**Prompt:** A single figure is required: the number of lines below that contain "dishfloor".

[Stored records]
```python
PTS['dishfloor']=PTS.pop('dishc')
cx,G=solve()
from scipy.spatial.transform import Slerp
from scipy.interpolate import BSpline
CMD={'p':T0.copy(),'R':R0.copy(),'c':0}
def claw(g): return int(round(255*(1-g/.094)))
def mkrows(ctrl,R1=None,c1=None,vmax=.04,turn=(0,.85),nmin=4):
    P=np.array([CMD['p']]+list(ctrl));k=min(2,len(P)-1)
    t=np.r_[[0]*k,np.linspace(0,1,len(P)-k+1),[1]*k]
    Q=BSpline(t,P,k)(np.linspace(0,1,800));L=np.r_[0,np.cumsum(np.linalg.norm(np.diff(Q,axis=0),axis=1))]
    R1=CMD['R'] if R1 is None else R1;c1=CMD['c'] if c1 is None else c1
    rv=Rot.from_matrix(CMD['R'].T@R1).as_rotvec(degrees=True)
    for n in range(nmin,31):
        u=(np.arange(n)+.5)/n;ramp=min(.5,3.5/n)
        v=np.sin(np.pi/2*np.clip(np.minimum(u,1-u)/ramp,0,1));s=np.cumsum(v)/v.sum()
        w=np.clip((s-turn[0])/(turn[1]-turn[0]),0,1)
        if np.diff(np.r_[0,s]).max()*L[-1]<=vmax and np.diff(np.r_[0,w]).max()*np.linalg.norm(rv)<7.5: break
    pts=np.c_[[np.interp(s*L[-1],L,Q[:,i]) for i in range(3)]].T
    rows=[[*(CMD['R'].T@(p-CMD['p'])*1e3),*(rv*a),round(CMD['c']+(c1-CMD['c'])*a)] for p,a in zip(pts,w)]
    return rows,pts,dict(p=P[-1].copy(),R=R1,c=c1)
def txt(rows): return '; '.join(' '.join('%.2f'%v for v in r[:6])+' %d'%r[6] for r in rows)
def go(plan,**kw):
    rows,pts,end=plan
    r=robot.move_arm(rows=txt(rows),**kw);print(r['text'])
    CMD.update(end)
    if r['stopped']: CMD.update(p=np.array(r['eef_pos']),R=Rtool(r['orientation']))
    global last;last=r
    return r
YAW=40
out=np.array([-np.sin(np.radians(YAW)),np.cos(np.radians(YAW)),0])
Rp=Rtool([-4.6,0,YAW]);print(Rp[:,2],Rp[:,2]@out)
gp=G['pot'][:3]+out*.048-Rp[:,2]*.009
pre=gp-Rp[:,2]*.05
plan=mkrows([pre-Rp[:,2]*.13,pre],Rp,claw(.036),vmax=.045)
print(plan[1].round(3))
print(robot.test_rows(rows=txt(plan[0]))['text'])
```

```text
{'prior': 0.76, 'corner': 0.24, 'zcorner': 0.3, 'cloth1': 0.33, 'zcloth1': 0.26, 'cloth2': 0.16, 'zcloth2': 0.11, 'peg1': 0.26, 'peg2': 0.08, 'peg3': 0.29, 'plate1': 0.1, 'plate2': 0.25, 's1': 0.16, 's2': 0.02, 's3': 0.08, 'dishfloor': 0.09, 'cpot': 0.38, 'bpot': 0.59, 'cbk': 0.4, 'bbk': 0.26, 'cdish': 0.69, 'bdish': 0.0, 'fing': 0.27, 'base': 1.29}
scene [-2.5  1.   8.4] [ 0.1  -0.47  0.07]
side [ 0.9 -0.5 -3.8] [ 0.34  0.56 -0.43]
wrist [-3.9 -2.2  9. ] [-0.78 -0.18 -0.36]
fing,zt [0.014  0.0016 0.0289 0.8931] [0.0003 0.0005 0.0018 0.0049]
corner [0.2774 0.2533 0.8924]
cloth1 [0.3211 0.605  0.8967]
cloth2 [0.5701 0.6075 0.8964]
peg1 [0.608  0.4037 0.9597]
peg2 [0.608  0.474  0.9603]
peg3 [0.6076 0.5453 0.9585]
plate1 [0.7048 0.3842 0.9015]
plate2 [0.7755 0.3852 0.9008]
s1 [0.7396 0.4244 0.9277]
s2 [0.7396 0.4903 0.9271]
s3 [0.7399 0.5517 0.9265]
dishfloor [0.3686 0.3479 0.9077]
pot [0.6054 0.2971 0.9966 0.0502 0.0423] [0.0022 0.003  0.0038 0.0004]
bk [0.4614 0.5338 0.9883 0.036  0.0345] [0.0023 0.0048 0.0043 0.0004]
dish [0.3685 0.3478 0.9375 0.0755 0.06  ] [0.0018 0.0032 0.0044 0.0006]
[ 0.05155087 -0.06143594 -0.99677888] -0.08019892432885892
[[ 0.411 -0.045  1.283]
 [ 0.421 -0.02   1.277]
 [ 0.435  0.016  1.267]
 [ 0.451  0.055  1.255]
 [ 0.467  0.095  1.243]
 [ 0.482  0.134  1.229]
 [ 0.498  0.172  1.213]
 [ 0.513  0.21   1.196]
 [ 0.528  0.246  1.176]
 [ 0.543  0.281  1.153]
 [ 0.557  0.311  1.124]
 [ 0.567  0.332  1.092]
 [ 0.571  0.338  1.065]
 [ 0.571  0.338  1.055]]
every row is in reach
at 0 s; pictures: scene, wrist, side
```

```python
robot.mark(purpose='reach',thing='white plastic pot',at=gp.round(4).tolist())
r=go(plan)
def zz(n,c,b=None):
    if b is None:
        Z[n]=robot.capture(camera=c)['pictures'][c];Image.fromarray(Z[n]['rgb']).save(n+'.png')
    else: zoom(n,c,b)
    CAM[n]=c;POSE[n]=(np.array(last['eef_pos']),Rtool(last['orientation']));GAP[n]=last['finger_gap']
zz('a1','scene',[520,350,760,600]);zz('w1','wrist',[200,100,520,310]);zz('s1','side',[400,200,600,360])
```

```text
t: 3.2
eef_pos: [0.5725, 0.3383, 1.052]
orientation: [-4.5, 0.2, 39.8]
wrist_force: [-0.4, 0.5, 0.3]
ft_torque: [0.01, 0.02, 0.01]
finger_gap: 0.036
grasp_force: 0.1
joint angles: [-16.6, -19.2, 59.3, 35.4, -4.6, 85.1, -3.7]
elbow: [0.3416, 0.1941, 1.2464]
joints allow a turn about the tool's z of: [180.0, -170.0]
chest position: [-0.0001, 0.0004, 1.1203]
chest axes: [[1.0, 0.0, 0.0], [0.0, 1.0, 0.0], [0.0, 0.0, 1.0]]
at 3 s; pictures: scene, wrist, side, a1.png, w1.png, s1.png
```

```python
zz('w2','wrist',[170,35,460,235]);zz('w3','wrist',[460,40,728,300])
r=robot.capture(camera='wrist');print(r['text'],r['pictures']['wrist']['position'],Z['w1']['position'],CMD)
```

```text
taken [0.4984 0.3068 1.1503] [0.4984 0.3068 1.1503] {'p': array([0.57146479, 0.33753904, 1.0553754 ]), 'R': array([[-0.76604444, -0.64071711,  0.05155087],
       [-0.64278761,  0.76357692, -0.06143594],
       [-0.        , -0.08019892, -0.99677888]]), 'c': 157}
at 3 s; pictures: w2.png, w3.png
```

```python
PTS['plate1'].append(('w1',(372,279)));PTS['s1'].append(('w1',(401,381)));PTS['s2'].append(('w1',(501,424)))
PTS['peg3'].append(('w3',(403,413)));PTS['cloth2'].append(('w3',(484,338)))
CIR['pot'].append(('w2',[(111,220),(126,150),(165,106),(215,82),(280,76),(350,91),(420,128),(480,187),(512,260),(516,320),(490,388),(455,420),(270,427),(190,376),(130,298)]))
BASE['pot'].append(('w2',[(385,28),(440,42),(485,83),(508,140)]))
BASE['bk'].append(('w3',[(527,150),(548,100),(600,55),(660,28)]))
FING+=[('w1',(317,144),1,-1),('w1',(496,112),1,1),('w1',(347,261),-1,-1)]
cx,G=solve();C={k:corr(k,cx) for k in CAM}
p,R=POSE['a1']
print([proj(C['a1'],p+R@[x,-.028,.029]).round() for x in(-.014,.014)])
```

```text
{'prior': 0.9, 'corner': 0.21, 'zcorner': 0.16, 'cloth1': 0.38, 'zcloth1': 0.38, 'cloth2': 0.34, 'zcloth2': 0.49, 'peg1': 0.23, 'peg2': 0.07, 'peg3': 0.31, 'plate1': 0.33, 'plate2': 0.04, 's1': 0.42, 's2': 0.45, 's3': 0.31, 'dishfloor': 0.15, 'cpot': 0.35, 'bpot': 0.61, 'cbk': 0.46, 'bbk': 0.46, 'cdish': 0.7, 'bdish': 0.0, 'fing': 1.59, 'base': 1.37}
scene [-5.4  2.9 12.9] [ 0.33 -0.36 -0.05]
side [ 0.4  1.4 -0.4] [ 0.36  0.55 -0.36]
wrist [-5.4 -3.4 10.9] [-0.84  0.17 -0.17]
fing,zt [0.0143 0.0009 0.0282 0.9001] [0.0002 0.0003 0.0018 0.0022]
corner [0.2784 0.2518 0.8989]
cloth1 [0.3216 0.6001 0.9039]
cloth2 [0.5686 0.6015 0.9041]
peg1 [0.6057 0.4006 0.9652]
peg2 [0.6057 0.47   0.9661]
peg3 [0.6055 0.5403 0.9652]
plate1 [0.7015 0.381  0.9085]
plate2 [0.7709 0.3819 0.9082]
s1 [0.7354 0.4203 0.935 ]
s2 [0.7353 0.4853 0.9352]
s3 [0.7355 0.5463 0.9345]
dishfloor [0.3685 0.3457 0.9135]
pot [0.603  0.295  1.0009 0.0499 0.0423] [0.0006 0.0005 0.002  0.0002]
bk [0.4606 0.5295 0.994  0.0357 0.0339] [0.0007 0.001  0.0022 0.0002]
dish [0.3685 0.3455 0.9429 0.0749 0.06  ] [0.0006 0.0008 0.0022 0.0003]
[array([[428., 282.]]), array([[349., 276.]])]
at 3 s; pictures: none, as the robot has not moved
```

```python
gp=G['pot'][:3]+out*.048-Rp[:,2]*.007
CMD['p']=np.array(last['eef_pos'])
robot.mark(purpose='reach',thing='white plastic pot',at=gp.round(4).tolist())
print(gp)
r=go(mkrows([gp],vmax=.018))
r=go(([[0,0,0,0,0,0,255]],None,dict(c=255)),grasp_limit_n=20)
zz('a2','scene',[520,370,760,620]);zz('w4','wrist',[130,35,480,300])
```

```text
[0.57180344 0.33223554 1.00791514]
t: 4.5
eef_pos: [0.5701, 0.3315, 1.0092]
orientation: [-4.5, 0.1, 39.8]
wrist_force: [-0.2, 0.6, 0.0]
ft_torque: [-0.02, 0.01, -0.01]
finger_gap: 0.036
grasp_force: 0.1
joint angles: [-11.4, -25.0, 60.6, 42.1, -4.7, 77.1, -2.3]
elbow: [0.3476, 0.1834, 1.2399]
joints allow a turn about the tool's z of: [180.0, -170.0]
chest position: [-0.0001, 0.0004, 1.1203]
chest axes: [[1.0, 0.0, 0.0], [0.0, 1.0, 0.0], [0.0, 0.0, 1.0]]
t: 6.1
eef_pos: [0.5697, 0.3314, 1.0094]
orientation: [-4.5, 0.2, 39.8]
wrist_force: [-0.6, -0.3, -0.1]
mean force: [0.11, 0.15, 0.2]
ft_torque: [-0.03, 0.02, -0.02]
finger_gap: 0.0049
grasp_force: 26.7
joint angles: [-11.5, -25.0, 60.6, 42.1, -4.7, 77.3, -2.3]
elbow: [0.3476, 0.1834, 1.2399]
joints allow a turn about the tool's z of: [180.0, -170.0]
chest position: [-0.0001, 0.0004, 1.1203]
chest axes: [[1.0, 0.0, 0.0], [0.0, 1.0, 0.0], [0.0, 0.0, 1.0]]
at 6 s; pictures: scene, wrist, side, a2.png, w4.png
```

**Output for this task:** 5